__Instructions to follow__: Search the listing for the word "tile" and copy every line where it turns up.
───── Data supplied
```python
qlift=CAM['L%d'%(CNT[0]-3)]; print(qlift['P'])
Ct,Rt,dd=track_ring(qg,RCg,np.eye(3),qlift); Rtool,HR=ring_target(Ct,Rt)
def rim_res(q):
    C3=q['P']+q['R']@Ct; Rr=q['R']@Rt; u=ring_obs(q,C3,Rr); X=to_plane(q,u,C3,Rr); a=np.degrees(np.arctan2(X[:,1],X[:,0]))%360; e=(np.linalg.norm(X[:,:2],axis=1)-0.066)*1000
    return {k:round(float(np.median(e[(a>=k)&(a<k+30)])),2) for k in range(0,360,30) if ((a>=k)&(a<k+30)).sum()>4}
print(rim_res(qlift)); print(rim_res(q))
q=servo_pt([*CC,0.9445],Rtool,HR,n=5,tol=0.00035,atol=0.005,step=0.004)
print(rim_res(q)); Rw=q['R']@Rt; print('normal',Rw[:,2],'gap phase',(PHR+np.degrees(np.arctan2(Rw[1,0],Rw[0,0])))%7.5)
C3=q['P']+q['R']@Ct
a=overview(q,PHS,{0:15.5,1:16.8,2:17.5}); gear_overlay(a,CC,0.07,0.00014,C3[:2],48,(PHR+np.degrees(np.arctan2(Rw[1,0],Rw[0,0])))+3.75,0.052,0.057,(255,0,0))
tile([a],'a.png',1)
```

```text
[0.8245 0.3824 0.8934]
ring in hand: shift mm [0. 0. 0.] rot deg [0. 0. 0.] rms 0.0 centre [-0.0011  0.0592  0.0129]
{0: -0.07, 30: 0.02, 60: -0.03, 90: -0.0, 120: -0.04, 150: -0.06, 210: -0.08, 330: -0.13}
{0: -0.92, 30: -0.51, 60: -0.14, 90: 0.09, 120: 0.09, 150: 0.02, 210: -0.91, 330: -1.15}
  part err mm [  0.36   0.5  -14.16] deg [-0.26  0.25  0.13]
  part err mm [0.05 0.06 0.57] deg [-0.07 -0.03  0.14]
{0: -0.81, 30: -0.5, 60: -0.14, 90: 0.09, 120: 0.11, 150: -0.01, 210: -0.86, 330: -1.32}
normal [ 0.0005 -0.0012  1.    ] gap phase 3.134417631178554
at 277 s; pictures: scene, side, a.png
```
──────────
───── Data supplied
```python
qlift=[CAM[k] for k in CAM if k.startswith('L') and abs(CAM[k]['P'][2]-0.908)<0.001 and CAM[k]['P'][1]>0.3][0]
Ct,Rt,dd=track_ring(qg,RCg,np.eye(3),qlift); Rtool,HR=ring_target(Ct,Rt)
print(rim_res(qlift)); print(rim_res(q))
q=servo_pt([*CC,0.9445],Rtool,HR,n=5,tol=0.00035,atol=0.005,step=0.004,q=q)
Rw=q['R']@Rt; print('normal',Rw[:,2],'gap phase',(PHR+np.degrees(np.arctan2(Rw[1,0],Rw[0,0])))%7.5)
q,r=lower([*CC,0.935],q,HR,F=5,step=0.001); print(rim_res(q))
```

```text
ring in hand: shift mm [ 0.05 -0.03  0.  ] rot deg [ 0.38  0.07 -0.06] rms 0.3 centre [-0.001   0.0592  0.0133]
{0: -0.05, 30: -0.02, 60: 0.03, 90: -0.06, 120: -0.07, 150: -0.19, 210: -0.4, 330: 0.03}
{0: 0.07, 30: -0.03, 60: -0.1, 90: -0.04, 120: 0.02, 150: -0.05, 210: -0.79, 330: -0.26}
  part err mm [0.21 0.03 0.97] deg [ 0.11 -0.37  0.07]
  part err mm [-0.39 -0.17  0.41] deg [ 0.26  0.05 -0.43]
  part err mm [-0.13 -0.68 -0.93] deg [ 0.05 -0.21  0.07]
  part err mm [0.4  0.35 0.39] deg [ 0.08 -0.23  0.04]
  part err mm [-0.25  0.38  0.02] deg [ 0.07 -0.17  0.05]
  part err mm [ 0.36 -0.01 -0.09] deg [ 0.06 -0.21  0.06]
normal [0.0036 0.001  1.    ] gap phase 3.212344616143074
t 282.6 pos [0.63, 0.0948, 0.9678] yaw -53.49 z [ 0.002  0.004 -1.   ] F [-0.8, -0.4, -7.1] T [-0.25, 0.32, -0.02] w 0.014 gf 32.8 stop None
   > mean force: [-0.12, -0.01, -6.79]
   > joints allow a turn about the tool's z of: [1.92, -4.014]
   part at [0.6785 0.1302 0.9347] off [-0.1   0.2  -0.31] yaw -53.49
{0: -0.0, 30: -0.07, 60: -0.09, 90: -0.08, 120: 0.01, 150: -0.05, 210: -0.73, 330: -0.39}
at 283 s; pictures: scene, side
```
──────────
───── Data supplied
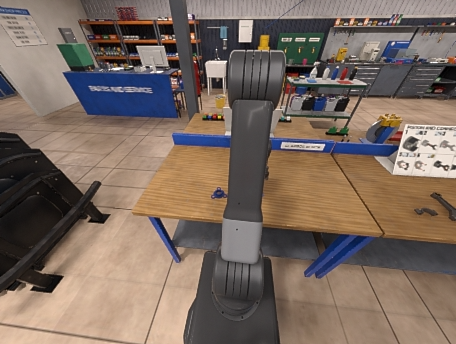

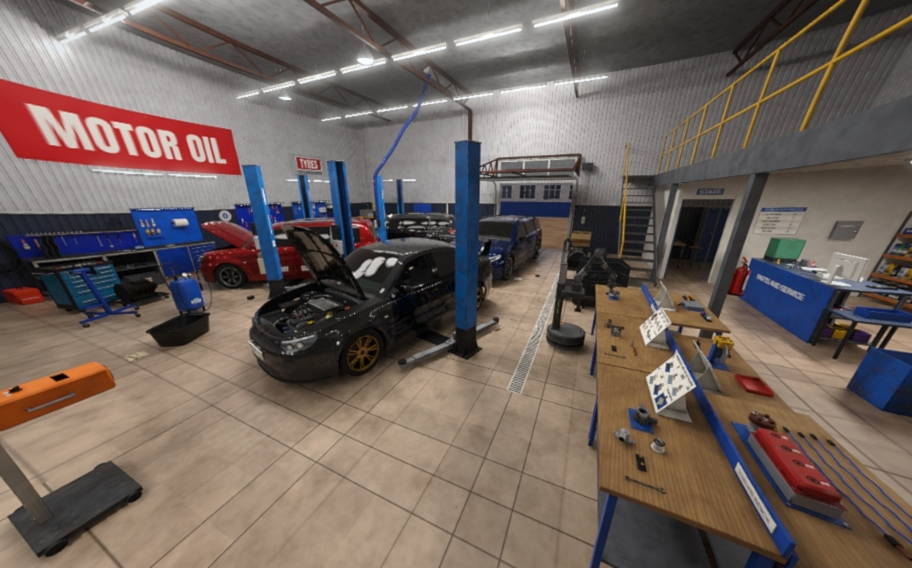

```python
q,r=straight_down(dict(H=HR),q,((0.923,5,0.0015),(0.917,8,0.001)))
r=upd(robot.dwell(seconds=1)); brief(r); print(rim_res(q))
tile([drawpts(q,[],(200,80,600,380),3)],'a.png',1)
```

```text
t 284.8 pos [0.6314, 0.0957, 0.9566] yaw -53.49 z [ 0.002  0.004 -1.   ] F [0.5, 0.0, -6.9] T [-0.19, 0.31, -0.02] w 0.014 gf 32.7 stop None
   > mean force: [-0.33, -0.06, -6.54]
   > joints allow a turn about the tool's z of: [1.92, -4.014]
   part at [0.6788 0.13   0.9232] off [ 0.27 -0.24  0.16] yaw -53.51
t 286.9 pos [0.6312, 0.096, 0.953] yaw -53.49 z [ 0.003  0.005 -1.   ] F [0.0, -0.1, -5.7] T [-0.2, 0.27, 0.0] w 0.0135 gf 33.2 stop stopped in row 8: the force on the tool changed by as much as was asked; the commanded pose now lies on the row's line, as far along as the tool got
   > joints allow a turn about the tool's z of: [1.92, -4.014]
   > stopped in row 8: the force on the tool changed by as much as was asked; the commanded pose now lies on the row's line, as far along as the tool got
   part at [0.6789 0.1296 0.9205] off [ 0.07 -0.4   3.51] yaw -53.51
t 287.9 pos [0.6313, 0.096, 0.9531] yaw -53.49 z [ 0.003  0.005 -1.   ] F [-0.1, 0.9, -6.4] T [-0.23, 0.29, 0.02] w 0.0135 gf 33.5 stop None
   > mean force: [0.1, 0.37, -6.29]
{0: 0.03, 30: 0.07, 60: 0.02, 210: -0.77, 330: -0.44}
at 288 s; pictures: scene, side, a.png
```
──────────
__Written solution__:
tile([a],'a.png',1)
tile([drawpts(q,[],(200,80,600,380),3)],'a.png',1)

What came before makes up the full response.